Flying for ‘purpose, rather than presence’ – confectionary giant Mars highlights how appetite for business travel will change after pandemic

It was back in the late 1950s that the enduring slogan ‘a Mars a day helps you work, rest and play’ was coined to promote the chocolate snack. Now, more than 50 years on, the company Mars has provided the world with perhaps another milestone moment after revealing its associate-centric, hybrid and sustainable future of work concept.

The confectionary and pet food giant revealed in Aug-2021 that with work looking different than it did before the COVID-19 pandemic, and recognising the many lessons learned over the last 18 months, it has “a tremendous chance to reimagine our workplace rituals, policies, and habits”. This includes some significant changes in its travel policy that provides a viewpoint into the future of corporate travel.

The flexible, hybrid future of work strategy from Mars is  one that reimagines where, when and how work gets done, it says, to “maximise efficiency and empower” associates, all while “preserving what’s best about our culture”.

This is based around the four key pillars of hybrid ‘working’, ‘office’, ‘travel’ and ‘meetings’, which are heavily linked together. It is the ‘travel’ and ‘meetings’ that will alarm the corporate travel sector the strongest.

Notably, Mars calls for travel for “purpose rather than presence,” and aims to cut business travel globally by at least half compared with 2019 levels in a move to “improve the health and wellbeing of our people, enhance business performance, and positively impact the world we want tomorrow”.

For meetings, Mars says they “must be purposeful” in the future and find “a sustainable balance between” collaboration in meetings – whether face-to-face or virtual – with time for focus. This it hopes to achieve by “decreasing hours spent in meetings” and increasing the use of “tools that allow associates to contribute on their own timetable, using asynchronous collaboration”.

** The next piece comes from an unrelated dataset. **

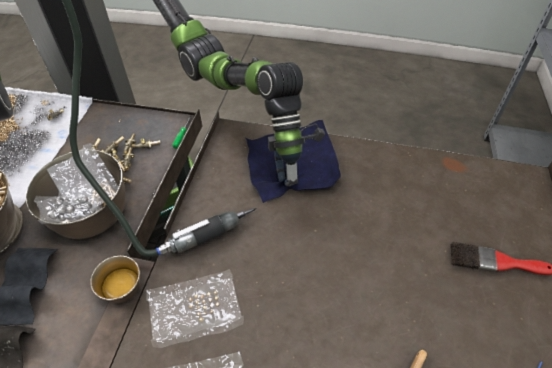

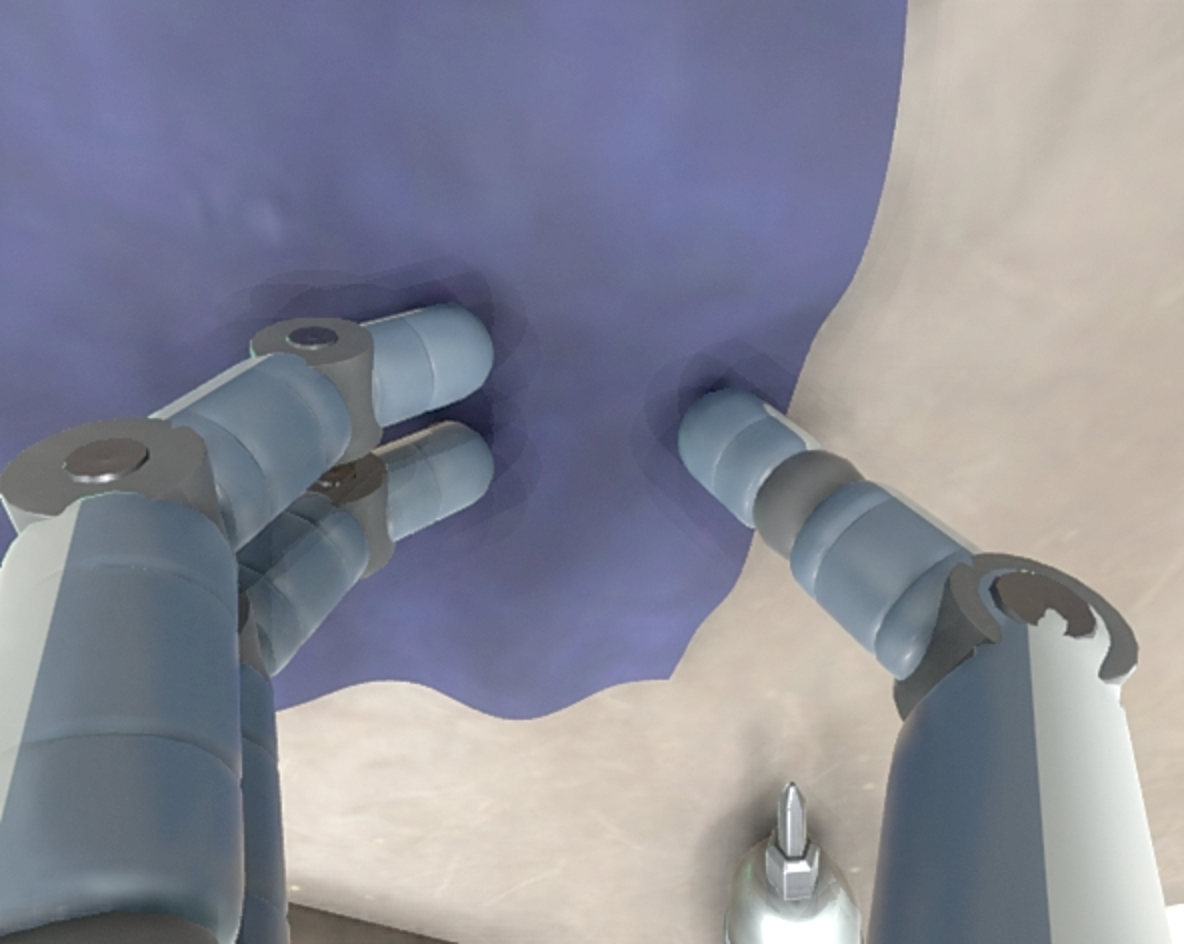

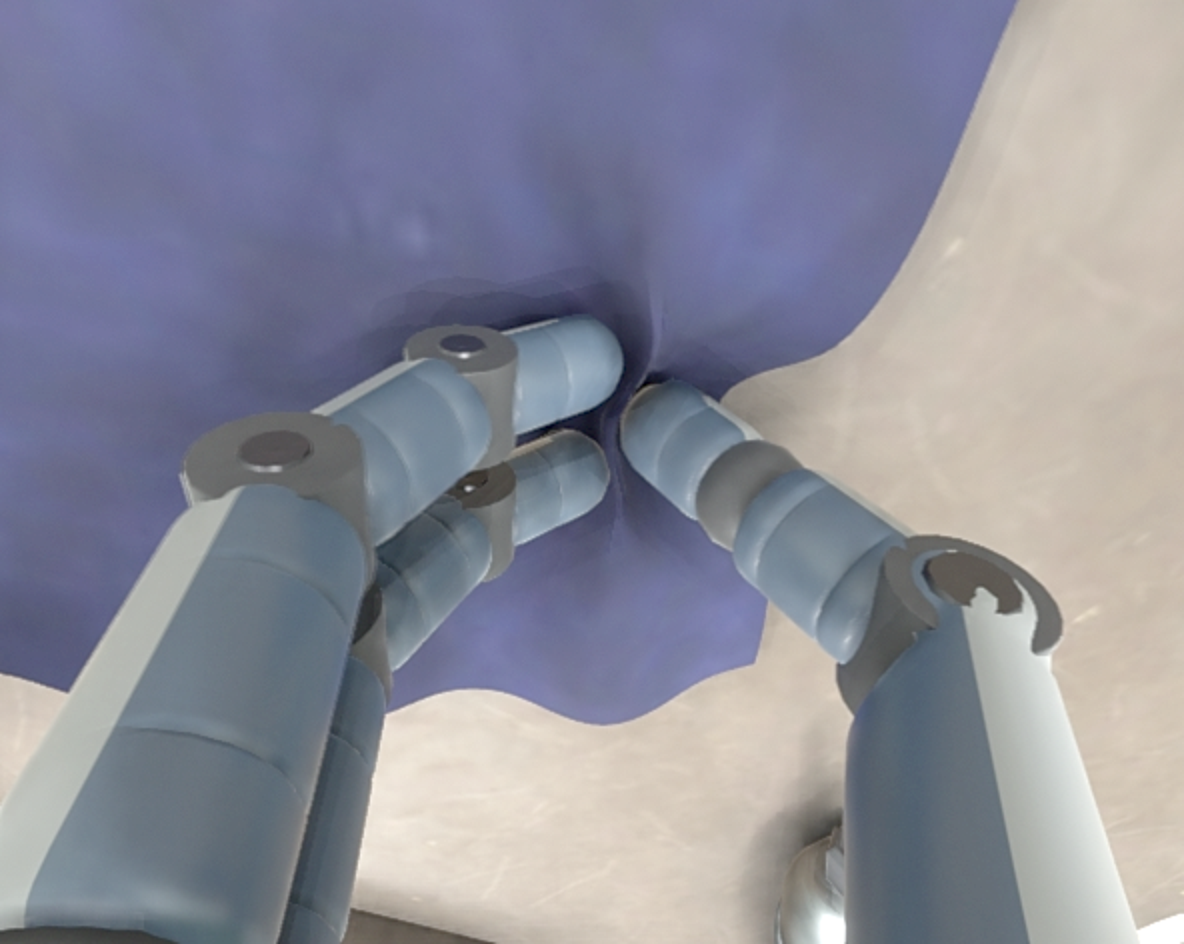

It was clear that businesses would reduce travel levels post-COVID, with further substitution of meetings through technology, but the levels suggested by Mars are higher than many may have perhaps envisaged.

Let’s emphasise the wording. This is not talk of just halving travel, but taking out more than half of the levels seen in 2019, a peak year for travel in many international businesses. This could trim the company’s air miles by around 144 million each year compared with 2019, reports The Times. That is the approximate distance that the planet Mars is from the Sun.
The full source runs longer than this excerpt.